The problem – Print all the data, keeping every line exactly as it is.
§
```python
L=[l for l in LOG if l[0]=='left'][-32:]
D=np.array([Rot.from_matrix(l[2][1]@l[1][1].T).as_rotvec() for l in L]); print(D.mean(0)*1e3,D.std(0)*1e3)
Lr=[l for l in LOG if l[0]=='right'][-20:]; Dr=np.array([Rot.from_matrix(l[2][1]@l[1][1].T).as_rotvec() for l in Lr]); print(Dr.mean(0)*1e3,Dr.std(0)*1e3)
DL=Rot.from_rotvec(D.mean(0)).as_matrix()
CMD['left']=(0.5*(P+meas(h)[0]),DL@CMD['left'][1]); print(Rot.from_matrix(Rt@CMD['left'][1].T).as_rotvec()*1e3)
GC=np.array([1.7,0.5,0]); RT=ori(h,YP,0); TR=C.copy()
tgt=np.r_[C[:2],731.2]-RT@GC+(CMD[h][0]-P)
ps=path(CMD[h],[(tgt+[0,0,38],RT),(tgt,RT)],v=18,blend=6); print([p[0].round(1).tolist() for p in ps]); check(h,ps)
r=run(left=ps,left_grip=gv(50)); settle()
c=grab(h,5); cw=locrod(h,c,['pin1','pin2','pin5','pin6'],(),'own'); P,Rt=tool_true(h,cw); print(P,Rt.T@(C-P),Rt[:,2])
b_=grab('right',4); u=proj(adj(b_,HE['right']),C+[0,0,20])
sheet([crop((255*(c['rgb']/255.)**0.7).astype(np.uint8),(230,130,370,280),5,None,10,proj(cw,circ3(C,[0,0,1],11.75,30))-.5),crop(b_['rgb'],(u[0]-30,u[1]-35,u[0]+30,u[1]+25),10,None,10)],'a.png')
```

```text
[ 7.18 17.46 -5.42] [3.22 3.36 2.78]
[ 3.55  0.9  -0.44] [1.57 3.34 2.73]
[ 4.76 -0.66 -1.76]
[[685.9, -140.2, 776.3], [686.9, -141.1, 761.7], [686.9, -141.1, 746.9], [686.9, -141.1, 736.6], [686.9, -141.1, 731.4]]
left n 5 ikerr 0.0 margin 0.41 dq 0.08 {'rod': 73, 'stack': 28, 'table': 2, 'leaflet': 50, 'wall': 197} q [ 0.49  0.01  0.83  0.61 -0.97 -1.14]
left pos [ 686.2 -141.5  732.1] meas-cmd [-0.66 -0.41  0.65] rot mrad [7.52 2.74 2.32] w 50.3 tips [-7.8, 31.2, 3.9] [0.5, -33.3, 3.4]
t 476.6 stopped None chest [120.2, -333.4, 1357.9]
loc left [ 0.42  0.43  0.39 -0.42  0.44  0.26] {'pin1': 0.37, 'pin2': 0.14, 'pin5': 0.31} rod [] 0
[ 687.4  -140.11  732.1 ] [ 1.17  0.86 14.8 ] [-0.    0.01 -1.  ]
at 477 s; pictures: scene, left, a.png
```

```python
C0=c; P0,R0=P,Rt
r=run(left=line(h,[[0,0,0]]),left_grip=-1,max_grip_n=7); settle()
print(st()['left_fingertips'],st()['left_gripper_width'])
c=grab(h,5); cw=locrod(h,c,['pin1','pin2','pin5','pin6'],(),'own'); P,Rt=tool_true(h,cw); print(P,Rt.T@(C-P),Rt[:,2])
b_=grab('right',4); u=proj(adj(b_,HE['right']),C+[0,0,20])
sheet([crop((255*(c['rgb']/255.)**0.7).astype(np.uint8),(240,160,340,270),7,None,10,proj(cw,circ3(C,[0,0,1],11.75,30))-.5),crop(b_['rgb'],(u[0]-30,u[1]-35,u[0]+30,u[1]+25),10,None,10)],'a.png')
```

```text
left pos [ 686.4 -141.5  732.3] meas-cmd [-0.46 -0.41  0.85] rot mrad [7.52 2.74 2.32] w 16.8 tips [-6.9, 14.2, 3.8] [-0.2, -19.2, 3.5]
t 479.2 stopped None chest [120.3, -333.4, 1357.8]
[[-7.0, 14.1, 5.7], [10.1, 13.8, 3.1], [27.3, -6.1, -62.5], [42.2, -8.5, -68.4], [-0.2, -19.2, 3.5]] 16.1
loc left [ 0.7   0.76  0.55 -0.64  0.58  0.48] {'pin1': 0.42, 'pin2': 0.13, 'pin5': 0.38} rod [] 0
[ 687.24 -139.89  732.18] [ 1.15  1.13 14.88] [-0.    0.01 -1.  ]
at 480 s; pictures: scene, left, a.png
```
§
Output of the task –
```python
L=[l for l in LOG if l[0]=='left'][-32:]
D=np.array([Rot.from_matrix(l[2][1]@l[1][1].T).as_rotvec() for l in L]); print(D.mean(0)*1e3,D.std(0)*1e3)
Lr=[l for l in LOG if l[0]=='right'][-20:]; Dr=np.array([Rot.from_matrix(l[2][1]@l[1][1].T).as_rotvec() for l in Lr]); print(Dr.mean(0)*1e3,Dr.std(0)*1e3)
DL=Rot.from_rotvec(D.mean(0)).as_matrix()
CMD['left']=(0.5*(P+meas(h)[0]),DL@CMD['left'][1]); print(Rot.from_matrix(Rt@CMD['left'][1].T).as_rotvec()*1e3)
GC=np.array([1.7,0.5,0]); RT=ori(h,YP,0); TR=C.copy()
tgt=np.r_[C[:2],731.2]-RT@GC+(CMD[h][0]-P)
ps=path(CMD[h],[(tgt+[0,0,38],RT),(tgt,RT)],v=18,blend=6); print([p[0].round(1).tolist() for p in ps]); check(h,ps)
r=run(left=ps,left_grip=gv(50)); settle()
c=grab(h,5); cw=locrod(h,c,['pin1','pin2','pin5','pin6'],(),'own'); P,Rt=tool_true(h,cw); print(P,Rt.T@(C-P),Rt[:,2])
b_=grab('right',4); u=proj(adj(b_,HE['right']),C+[0,0,20])
sheet([crop((255*(c['rgb']/255.)**0.7).astype(np.uint8),(230,130,370,280),5,None,10,proj(cw,circ3(C,[0,0,1],11.75,30))-.5),crop(b_['rgb'],(u[0]-30,u[1]-35,u[0]+30,u[1]+25),10,None,10)],'a.png')
```

```text
[ 7.18 17.46 -5.42] [3.22 3.36 2.78]
[ 3.55  0.9  -0.44] [1.57 3.34 2.73]
[ 4.76 -0.66 -1.76]
[[685.9, -140.2, 776.3], [686.9, -141.1, 761.7], [686.9, -141.1, 746.9], [686.9, -141.1, 736.6], [686.9, -141.1, 731.4]]
left n 5 ikerr 0.0 margin 0.41 dq 0.08 {'rod': 73, 'stack': 28, 'table': 2, 'leaflet': 50, 'wall': 197} q [ 0.49  0.01  0.83  0.61 -0.97 -1.14]
left pos [ 686.2 -141.5  732.1] meas-cmd [-0.66 -0.41  0.65] rot mrad [7.52 2.74 2.32] w 50.3 tips [-7.8, 31.2, 3.9] [0.5, -33.3, 3.4]
t 476.6 stopped None chest [120.2, -333.4, 1357.9]
loc left [ 0.42  0.43  0.39 -0.42  0.44  0.26] {'pin1': 0.37, 'pin2': 0.14, 'pin5': 0.31} rod [] 0
[ 687.4  -140.11  732.1 ] [ 1.17  0.86 14.8 ] [-0.    0.01 -1.  ]
at 477 s; pictures: scene, left, a.png
```

```python
C0=c; P0,R0=P,Rt
r=run(left=line(h,[[0,0,0]]),left_grip=-1,max_grip_n=7); settle()
print(st()['left_fingertips'],st()['left_gripper_width'])
c=grab(h,5); cw=locrod(h,c,['pin1','pin2','pin5','pin6'],(),'own'); P,Rt=tool_true(h,cw); print(P,Rt.T@(C-P),Rt[:,2])
b_=grab('right',4); u=proj(adj(b_,HE['right']),C+[0,0,20])
sheet([crop((255*(c['rgb']/255.)**0.7).astype(np.uint8),(240,160,340,270),7,None,10,proj(cw,circ3(C,[0,0,1],11.75,30))-.5),crop(b_['rgb'],(u[0]-30,u[1]-35,u[0]+30,u[1]+25),10,None,10)],'a.png')
```

```text
left pos [ 686.4 -141.5  732.3] meas-cmd [-0.46 -0.41  0.85] rot mrad [7.52 2.74 2.32] w 16.8 tips [-6.9, 14.2, 3.8] [-0.2, -19.2, 3.5]
t 479.2 stopped None chest [120.3, -333.4, 1357.8]
[[-7.0, 14.1, 5.7], [10.1, 13.8, 3.1], [27.3, -6.1, -62.5], [42.2, -8.5, -68.4], [-0.2, -19.2, 3.5]] 16.1
loc left [ 0.7   0.76  0.55 -0.64  0.58  0.48] {'pin1': 0.42, 'pin2': 0.13, 'pin5': 0.38} rod [] 0
[ 687.24 -139.89  732.18] [ 1.15  1.13 14.88] [-0.    0.01 -1.  ]
at 480 s; pictures: scene, left, a.png
```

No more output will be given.